Horsham soul midwife Katie Costello has worked in palliative care for a decade, supporting “thousands of souls leaving this earth”. Her work slightly changed, though, during lockdown, with some patients needing to be supported virtually. One patient, she remembers, couldn’t be reached physically during their final days, so Costello had to describe the beauty of the sunset into a phone resting on a pillow. “It was heartbreaking because I just wanted to be there,” she says. “Holding somebody’s hand and sitting with them is more powerful than anything anybody clinical will ever do in death.”

She says that the pandemic, at the very least, shattered some of the taboos around death. “People would call me and say, ‘You can’t see my mum, but this is what she looks like. Does that mean she’s dying?’ I would have to ask them to show me. And they would ask if that was right, because it seems really inappropriate to video a dying person. But I think it’s a healthy thing to do. We take photos when people are born.

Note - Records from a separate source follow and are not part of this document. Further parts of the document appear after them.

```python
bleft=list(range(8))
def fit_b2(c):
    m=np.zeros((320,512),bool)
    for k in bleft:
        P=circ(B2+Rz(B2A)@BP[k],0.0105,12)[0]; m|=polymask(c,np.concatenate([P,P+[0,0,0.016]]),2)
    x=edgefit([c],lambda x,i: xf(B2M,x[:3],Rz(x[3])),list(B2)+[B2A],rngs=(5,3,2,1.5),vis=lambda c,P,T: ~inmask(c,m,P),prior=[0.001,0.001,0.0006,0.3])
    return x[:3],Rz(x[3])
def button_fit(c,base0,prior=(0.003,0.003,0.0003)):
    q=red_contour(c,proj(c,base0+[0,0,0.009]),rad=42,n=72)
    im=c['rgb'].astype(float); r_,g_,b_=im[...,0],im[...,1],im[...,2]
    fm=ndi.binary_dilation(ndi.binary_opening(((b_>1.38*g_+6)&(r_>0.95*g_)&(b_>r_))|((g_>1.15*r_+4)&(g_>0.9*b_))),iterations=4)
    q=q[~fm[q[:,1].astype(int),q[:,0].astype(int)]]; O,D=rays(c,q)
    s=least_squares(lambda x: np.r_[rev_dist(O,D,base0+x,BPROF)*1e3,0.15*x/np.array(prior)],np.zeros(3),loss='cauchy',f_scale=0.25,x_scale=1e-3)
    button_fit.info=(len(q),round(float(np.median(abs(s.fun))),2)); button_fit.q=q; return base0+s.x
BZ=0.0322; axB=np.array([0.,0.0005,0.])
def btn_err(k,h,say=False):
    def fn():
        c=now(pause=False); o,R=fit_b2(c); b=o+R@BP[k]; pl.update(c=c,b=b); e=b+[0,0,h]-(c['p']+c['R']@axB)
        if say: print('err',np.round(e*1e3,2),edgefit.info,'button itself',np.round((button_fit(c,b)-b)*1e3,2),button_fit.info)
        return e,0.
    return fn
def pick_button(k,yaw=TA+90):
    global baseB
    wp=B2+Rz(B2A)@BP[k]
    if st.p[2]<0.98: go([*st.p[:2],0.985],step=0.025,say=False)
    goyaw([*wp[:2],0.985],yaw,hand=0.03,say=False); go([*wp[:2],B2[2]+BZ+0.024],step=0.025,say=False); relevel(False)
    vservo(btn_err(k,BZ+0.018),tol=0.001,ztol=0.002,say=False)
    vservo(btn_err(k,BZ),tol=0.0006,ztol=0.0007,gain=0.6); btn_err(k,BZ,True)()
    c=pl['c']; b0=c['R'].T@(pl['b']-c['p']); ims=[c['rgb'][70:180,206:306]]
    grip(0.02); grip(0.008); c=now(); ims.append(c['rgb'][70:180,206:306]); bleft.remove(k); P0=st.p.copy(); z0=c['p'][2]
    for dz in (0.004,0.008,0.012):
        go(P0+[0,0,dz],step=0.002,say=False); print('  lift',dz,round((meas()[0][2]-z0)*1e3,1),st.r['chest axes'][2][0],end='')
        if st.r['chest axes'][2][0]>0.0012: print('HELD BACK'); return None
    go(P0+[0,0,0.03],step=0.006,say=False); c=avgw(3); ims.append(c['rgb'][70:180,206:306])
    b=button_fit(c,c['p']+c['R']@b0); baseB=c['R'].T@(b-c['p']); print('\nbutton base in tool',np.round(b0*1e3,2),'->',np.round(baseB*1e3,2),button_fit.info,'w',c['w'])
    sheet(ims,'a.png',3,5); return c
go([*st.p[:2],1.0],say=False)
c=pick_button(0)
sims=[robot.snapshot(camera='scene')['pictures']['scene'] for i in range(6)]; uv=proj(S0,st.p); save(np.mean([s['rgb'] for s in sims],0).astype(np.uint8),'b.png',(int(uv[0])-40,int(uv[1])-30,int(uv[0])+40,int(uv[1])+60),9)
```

Why don’t we take photos when people are dying?”

Clockwise from top left: Felicity Warner, Rachael Field, Nett Furley and Katie Costello (Supplied)
Clockwise from top left: Felicity Warner, Rachael Field, Nett Furley and Katie Costello (Supplied)

Costello adds that her work has alleviated any anxiety she may have had about her mortality. “I have such gratitude to have air in my lungs,” she says. “Seeing the amount of death that I do and knowing death as I do, witnessing the power of connection in humans fills my heart with way more love than fear of death.”

Field agrees. While being a doula has helped her become extra prepared for her own death – she organised her will and her funeral arrangements years ago, she says – it’s also made life so much more enjoyable. “I have more gratitude. I cry at a sunset. I cry at the beauty around me every single day. For me, working with death is a real gift.”